Every moving thing that liveth shall be meat for you . . . But flesh
with the life thereof, which is the blood thereof, shall ye not eat. And
surely your blood of your lives will I require: at the hand of every
beast will I require it, and at the hand of man; at the hand of every
man's brother will I require the life of man. Whoso sheddeth man's
blood, by man shall his blood be shed: for in the image of God made he
man."
This is God's blessing on mankind. This is our charter from God, who
made and rules this earth. This is the end and duty of our mortal life:-
-to be fruitful and multiply and replenish the earth, and subdue it. But
is that all? Is there no hint in this blessing of God of something more
than our mortal life--something beyond our mortal life? Surely there is.

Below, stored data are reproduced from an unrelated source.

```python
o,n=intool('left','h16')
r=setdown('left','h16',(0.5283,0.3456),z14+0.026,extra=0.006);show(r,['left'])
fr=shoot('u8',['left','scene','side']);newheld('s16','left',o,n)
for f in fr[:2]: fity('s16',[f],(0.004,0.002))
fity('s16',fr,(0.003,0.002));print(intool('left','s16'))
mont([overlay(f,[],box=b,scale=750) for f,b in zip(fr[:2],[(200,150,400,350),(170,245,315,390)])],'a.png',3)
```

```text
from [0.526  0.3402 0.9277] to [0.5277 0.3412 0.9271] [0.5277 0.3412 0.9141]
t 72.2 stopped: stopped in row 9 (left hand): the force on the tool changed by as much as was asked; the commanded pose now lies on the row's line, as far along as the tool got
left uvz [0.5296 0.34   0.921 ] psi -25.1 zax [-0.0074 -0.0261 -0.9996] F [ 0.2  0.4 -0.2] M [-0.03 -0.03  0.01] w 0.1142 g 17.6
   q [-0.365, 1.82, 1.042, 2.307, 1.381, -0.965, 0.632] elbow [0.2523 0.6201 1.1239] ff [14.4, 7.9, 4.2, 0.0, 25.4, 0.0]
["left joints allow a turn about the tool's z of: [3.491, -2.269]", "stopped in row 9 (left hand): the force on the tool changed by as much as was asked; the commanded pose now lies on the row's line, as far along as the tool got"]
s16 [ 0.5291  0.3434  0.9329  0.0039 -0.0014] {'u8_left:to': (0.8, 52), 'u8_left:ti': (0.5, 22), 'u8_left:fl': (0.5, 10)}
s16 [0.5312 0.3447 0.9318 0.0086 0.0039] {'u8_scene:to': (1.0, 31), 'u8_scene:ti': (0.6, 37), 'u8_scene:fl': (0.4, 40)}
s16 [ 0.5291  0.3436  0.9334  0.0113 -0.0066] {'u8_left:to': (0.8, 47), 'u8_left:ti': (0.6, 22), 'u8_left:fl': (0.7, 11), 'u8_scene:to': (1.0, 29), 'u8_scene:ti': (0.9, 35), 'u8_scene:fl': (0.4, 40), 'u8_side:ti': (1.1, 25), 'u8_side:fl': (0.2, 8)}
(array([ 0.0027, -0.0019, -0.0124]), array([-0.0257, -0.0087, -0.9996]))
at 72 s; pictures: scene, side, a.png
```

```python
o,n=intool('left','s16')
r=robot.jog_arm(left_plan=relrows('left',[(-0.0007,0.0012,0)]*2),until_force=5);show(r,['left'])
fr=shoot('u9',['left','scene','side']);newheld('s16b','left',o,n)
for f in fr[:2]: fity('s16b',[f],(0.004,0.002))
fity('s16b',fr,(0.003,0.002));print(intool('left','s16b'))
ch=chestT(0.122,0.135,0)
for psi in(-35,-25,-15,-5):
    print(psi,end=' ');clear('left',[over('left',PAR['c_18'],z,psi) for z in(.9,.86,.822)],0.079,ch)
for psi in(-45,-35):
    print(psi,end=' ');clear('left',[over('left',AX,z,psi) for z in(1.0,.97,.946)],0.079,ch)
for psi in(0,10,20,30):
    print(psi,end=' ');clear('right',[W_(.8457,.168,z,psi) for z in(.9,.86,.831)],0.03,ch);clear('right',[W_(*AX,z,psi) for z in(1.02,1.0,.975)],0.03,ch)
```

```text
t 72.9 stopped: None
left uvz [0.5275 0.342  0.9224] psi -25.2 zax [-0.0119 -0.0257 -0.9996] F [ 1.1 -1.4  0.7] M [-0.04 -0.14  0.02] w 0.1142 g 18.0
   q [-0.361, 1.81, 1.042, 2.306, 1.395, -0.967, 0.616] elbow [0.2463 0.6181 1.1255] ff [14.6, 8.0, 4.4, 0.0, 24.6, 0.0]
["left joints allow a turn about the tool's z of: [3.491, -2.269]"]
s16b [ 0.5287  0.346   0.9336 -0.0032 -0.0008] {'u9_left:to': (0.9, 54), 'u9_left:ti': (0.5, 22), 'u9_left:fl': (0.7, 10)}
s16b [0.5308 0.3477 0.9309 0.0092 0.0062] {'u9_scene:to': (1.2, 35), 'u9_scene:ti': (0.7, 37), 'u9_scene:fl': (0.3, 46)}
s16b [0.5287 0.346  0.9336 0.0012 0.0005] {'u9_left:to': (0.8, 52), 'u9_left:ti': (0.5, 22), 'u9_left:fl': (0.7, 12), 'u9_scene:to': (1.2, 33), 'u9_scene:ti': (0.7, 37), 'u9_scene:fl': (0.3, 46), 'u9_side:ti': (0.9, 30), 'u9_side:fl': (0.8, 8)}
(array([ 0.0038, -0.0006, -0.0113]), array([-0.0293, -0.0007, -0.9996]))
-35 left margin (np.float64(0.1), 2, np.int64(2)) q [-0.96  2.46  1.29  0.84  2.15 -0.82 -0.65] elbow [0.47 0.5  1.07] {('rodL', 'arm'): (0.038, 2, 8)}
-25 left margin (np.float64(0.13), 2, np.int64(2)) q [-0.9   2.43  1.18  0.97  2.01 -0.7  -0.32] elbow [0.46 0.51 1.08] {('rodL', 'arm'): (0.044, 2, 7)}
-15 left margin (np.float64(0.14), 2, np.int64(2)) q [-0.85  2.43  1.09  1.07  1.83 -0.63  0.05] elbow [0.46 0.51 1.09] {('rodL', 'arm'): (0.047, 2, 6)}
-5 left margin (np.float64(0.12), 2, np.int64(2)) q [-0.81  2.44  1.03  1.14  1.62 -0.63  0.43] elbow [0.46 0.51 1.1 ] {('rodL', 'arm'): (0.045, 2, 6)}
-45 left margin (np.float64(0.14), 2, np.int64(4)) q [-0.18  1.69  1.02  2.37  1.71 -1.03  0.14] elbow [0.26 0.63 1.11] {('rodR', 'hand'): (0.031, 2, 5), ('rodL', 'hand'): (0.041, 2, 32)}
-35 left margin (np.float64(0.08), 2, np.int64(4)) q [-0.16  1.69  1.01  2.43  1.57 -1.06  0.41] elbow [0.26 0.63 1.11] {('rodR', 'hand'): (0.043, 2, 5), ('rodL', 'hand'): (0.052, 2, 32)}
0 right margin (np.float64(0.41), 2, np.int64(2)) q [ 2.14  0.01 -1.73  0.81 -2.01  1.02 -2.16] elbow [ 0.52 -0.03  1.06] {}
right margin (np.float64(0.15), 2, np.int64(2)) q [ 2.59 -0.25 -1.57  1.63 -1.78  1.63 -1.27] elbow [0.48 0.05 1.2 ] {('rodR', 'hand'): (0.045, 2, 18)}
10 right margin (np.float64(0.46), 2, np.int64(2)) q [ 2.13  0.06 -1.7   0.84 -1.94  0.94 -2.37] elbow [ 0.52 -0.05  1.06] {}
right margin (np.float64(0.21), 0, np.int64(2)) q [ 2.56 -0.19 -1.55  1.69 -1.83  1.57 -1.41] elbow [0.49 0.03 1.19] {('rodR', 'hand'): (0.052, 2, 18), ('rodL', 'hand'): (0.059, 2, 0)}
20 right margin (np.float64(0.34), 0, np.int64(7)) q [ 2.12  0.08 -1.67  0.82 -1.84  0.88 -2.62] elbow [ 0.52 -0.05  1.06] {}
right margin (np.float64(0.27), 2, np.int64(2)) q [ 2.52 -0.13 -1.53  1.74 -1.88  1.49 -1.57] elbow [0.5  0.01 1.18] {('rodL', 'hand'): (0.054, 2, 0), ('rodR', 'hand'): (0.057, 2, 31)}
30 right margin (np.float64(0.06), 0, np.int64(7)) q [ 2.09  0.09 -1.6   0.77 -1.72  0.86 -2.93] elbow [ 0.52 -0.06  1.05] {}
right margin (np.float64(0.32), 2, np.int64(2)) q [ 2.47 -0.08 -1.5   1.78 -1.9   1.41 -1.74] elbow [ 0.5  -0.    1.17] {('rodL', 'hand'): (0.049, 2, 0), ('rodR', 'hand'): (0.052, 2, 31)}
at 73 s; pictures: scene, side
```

Those words--"in the image of God made He man," must mean, if they mean
anything, that man can, if he will but be a true man, share the eternal
life of God. But I will not speak of that to-day, but rather of a
question about his mortal life in this world, which is this:--What is the
reason why man has a right over the lives of animals? why he may use them
for his food? and at the same time, what is the reason why he has not the
same right over the lives of his fellow-men? why he may not use them for
food?
It is this--that "in the image of God made He man." Man is made in the
image and likeness of God, therefore he is a sacred creature; a creature,
not merely an animal, and the highest of all animals, only cunninger than
all animals, more highly organised, more delicately formed than all
animals; but something beyond an animal. He is in the likeness of God,
therefore he is consecrated to God. He is the one creature on earth whom
God, so far as we know, is trying to make like Himself. Therefore,
whosoever kills a man, sins not only against that man, nor against
society: he sins against God. And God will require that man's blood at
the hand of him who slays him. But how? At the hand of every beast will
He require it, and at the hand of every man.